怖いというか不思議というか、変?な話。
何年か前、母方の叔父の家に引越の手伝いにいきました。
引越といっても、家財道具などのものは業者に頼んで運び済みなので、主に捨てるものとそうでないものの区分分けってヤツです。
捨てるものは、はっきりいってそのまま。(家を壊したときに業者さんが処分してくれる)
捨てないものは、どこかへもっていくって手筈ですね。
叔父と私で倉庫の中であーだこーだ言いながらやってました。
そしたら出てくるわ出てくるわ、お宝の臭いプンプンするものが。
古い掛け軸やら壷なんかの陶器、巻物みたいなやつとか。
母方の家系は京都に昔住んでいたようで、古都のニオイがプンプンするお宝♪
お宝鑑定団に出してもよさそうなものばかり。
さすがにこれらのモノは捨てられないってことでワゴン車につめこみました。
あとは古いおもちゃや、時計なんかのオブジェとかばかりでゴミケテーイ。
それでお宝の整理してたんだけど、その中に木箱に入ってた刀剣があったんです。
脇差しっていうんですか?時代劇で侍が2本くらいさしてて短めの刀のほうのヤツ。
すげーなーって感じで袋からだして、刀を眺めてたら叔父さんが「そんなの欲しいならやるぞ?」って言ってくれたもんだからもらってしまいますた。
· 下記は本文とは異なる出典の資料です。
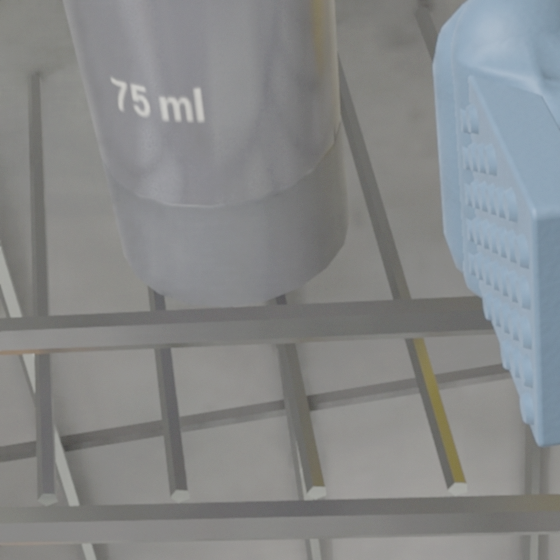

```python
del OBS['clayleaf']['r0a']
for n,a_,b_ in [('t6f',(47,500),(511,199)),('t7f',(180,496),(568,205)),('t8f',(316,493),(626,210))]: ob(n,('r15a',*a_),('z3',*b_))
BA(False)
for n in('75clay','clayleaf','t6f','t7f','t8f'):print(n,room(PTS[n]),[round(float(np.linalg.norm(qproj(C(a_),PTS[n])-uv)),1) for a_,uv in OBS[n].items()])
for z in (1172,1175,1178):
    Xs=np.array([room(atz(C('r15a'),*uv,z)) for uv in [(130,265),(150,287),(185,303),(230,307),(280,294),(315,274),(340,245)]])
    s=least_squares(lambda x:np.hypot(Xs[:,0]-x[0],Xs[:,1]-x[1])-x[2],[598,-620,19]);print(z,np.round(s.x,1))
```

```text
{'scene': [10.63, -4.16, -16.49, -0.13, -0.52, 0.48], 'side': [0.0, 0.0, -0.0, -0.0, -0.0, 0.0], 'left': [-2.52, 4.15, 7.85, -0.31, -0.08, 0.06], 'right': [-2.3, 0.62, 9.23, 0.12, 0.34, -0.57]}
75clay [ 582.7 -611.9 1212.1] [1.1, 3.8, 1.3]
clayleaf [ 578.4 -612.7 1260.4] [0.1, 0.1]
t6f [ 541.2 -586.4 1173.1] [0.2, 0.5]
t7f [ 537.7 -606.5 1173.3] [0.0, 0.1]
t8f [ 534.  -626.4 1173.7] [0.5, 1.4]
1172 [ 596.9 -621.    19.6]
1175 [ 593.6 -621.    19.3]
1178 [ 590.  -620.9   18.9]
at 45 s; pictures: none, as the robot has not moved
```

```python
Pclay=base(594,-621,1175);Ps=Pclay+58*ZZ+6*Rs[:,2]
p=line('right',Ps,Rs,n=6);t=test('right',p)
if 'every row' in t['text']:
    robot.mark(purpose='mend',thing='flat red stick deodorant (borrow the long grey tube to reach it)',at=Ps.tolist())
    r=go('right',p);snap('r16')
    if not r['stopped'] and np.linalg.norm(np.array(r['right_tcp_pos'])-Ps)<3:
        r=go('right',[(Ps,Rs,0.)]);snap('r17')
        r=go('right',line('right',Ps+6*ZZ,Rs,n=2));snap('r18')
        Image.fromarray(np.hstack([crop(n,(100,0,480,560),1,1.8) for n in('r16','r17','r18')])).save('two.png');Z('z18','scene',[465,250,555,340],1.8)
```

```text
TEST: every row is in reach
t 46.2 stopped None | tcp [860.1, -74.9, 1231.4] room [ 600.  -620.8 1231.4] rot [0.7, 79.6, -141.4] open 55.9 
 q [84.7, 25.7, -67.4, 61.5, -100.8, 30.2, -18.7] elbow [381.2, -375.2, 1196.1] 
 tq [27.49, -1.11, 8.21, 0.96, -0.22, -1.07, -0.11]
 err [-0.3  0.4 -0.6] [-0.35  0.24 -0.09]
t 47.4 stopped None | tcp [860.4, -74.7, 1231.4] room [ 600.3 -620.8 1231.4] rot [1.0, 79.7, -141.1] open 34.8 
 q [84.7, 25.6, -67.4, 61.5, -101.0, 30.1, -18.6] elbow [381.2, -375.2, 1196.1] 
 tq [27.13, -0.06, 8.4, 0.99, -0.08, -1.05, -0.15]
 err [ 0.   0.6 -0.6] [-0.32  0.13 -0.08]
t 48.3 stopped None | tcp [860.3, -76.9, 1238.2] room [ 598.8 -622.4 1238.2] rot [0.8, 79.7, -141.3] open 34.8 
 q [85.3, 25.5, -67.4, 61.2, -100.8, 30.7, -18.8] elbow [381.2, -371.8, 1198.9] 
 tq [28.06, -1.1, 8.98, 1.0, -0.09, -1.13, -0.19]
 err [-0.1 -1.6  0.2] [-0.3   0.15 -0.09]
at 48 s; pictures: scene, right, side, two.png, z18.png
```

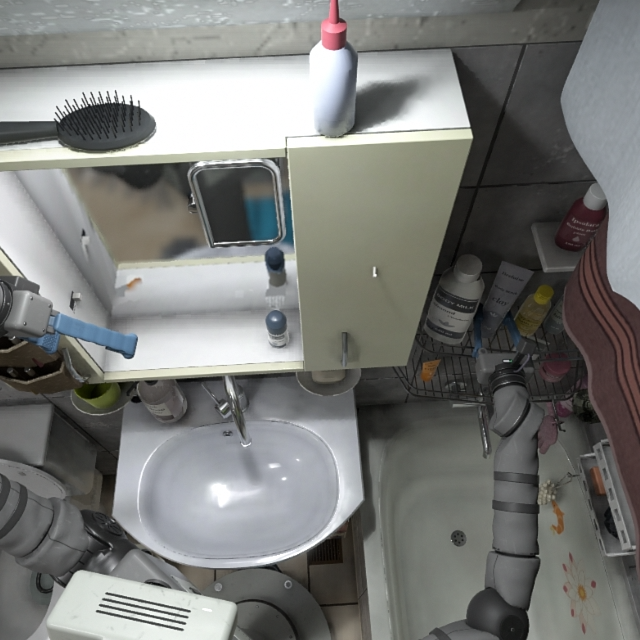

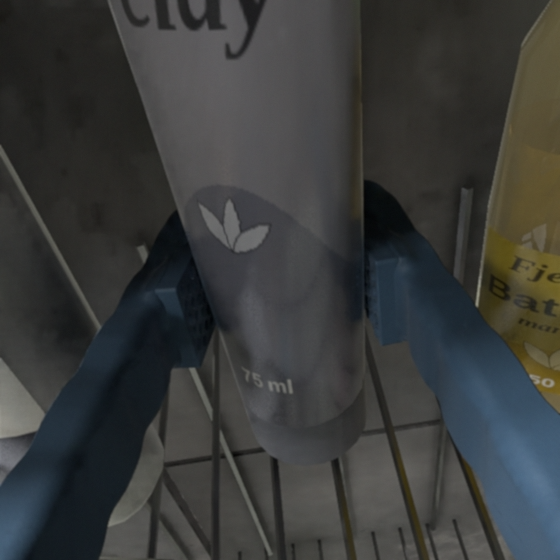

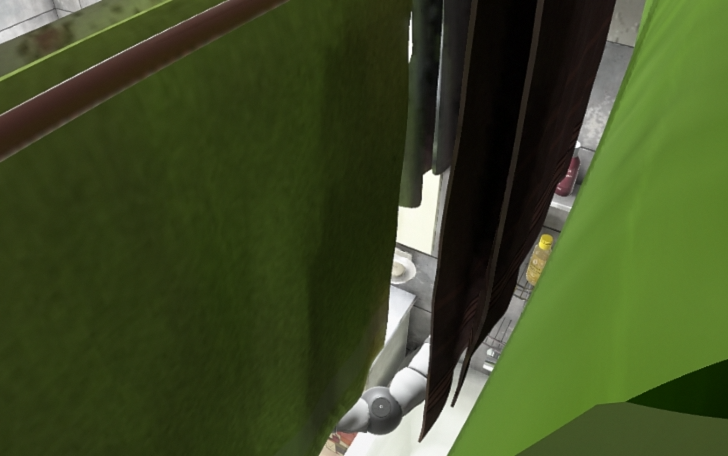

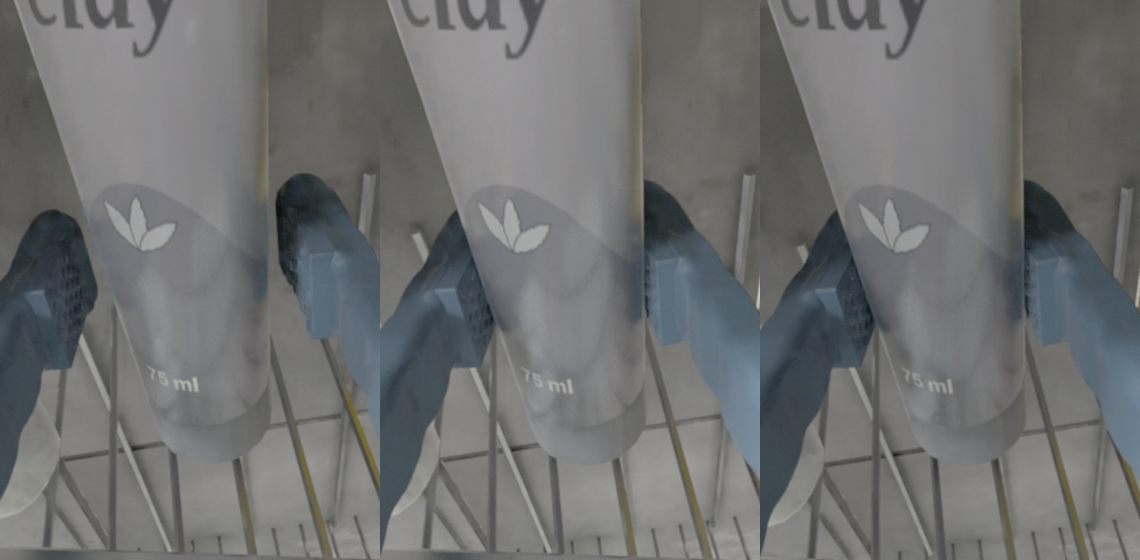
ちょっとチラシを刃にあててみたところスゥって感じでスパスパ切れました。
私:「本物じゃん、いいの?」
叔父:「いいよ。親父(祖父)から代々受け継いでるものらしいけど、ウチは娘ばかりだから、お前らのどっちか(俺か兄)にやるのがいいだろう?」
意外でした。
母方の家系は京都で侍をしていた話は聞いていましたが、こんなワザモノがうちの家系につたわっていたなんて。
保存状態がよかったせいかサビもなくいい感じ。
恥ずかしい話で男ってやつはいくつになっても、こういうものが好きみたいです。
えらいはしゃいでしまいました。
「売るなよ。一応、家宝ってことになってんだからな。」
叔父の話に相槌をうちながらも刀を眺めていました。
その夜、変な夢をみました。
なんか集合墓地のようなところで、木のお墓(札)お坊さんがお経をあげていました。
そこへ3人の男がやってきて、お坊さんを惨殺してしまうのです。
3人の手にはそれぞれ、鍬、鎌、ナタをもっていて鎌を持っているのが私でした。
お坊さんを叫び声ひとつ上げず、驚きの表情のまま殺されていきます。
私は他の二人が怖くて、さからえずに共に行動していました。
あまりに惨たらしい夢でしたので、夜中に目が覚めました。
汗をぐっしょりかいていました。
それから2ヶ月くらいしたあと、兄とささいなことで喧嘩をして、あまりに頭に血がのぼったので、刀で切り殺してやろうと思いました。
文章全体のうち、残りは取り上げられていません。